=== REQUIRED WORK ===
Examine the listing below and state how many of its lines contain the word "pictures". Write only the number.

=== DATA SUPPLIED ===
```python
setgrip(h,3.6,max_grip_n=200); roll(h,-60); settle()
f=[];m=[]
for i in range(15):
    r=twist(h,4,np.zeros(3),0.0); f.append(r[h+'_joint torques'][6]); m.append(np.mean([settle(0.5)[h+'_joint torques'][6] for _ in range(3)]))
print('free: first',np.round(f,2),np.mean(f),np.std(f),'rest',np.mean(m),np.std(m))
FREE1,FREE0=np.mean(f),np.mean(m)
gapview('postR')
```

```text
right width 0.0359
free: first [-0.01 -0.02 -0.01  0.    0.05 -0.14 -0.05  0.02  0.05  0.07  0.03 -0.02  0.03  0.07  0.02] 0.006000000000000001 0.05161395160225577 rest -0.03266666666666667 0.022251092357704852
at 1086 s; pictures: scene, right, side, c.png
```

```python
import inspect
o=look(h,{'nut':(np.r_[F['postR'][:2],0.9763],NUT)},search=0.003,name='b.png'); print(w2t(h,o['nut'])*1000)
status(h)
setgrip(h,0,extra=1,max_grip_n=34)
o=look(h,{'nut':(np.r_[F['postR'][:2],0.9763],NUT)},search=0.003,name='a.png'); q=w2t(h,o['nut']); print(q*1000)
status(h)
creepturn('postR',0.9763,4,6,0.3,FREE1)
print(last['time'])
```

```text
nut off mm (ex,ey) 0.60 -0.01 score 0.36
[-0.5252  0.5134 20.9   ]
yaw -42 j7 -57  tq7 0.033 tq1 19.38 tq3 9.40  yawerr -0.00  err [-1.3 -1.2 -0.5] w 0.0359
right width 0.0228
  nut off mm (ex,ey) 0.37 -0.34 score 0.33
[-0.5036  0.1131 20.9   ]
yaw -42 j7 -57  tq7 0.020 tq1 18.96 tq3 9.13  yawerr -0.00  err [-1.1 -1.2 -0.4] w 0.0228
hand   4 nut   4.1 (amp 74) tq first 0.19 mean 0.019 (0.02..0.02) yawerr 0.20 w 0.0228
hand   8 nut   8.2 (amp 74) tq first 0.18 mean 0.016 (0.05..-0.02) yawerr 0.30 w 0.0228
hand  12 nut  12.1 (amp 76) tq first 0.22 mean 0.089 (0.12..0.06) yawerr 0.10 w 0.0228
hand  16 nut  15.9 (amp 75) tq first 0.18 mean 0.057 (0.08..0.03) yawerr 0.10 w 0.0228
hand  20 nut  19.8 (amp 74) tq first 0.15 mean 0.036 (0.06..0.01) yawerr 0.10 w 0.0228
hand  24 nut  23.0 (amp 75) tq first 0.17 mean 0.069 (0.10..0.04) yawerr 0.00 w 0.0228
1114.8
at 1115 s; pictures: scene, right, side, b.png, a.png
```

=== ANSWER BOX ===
2